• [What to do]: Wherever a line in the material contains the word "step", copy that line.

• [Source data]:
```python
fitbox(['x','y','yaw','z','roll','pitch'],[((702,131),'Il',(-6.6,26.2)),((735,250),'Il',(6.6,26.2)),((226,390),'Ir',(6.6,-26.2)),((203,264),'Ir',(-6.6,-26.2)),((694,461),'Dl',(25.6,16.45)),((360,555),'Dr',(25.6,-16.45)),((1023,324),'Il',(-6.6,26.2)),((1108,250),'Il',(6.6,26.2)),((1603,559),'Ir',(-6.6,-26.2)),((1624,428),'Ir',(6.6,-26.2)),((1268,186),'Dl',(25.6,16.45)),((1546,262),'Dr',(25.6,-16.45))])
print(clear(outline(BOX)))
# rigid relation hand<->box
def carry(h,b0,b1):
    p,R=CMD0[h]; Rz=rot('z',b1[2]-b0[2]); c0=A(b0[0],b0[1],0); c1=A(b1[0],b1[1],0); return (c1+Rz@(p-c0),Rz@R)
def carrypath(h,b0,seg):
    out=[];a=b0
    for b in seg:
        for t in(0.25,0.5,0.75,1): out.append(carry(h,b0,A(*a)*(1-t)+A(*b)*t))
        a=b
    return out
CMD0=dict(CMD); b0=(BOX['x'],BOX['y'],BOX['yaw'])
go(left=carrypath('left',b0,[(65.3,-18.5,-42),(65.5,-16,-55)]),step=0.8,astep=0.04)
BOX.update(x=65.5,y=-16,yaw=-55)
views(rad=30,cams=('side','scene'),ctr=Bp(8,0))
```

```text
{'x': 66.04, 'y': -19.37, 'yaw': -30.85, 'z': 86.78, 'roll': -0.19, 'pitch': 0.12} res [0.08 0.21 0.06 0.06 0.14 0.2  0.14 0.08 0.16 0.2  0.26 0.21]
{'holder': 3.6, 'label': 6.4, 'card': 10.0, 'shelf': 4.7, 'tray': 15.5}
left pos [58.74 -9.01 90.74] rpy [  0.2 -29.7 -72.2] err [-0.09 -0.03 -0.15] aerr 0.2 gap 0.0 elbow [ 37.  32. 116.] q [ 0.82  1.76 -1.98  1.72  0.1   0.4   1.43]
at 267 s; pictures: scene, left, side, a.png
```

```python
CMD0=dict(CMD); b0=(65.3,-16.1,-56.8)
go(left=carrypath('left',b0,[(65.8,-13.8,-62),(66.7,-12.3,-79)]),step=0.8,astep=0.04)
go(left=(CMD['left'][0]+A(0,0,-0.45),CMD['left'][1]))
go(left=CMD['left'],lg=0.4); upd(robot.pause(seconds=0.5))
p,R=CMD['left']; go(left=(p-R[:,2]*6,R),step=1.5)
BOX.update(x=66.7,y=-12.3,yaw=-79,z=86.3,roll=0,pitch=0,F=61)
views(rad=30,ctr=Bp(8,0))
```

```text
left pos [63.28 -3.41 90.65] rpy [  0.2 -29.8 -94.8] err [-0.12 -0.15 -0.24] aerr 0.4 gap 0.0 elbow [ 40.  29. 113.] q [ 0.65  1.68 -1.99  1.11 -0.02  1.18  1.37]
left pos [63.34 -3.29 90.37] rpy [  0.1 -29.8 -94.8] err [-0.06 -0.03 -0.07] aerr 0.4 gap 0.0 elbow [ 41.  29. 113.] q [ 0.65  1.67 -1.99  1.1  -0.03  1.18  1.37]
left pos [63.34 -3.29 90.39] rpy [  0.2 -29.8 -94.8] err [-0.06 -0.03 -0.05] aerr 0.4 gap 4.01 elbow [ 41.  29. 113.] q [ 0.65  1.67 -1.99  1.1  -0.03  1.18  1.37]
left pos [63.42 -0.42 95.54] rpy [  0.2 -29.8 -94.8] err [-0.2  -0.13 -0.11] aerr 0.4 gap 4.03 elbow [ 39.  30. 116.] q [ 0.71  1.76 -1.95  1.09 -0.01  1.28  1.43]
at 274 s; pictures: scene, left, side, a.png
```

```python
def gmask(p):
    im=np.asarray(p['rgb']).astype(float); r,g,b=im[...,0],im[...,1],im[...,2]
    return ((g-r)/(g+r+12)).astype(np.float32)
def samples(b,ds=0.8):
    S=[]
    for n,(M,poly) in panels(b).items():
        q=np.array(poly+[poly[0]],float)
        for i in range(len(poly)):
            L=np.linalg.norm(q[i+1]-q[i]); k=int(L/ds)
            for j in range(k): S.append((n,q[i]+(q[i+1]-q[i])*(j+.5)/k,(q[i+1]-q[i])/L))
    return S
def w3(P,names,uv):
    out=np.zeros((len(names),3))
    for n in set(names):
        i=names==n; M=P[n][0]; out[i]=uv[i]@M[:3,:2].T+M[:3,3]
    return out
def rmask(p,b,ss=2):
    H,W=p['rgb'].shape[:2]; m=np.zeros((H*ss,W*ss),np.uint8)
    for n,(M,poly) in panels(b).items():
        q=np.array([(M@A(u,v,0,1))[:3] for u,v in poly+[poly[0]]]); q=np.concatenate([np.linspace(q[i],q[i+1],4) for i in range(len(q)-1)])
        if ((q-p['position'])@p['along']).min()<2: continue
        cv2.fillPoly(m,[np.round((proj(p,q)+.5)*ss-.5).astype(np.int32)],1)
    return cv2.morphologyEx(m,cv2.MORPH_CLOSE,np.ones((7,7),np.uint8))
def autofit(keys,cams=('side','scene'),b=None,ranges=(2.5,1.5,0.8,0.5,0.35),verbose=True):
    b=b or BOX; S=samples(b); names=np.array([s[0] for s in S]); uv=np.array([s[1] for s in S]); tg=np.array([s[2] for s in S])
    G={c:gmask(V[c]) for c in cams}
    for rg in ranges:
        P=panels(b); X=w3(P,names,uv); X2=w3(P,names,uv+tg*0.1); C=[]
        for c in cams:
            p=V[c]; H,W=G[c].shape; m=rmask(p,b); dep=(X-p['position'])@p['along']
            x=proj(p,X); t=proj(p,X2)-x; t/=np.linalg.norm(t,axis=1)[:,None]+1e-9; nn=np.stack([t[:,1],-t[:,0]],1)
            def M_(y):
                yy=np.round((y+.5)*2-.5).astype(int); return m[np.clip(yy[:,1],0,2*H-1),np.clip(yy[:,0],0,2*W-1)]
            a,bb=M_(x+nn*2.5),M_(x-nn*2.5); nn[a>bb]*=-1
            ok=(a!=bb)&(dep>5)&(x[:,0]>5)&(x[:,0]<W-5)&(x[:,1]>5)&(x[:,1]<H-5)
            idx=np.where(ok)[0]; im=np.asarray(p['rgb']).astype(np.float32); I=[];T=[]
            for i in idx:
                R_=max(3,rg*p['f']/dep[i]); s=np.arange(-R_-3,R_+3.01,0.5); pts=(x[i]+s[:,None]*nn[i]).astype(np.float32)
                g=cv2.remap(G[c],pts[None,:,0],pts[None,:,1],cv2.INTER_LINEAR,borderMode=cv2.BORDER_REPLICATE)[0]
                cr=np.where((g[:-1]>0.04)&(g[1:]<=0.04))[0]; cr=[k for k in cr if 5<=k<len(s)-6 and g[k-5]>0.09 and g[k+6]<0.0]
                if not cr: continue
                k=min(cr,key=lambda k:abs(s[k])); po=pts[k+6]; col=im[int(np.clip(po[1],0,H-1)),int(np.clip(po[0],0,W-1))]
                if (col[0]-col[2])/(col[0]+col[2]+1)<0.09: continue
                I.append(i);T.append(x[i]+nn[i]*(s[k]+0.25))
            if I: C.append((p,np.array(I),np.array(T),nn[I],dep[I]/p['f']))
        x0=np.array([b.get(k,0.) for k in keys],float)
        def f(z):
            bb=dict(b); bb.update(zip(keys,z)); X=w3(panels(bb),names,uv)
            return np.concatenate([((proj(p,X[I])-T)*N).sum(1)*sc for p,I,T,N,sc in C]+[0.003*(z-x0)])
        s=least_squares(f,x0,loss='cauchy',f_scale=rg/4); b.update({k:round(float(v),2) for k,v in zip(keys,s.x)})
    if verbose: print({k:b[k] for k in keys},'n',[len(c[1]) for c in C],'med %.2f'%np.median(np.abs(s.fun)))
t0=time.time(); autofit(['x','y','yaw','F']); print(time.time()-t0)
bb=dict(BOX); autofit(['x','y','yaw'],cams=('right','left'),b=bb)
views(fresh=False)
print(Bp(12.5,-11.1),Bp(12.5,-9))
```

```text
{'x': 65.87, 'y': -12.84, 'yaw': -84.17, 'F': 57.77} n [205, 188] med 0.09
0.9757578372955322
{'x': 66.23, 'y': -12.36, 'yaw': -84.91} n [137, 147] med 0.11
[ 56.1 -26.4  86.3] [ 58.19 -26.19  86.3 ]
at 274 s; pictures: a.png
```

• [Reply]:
go(left=carrypath('left',b0,[(65.3,-18.5,-42),(65.5,-16,-55)]),step=0.8,astep=0.04)
go(left=carrypath('left',b0,[(65.8,-13.8,-62),(66.7,-12.3,-79)]),step=0.8,astep=0.04)
p,R=CMD['left']; go(left=(p-R[:,2]*6,R),step=1.5)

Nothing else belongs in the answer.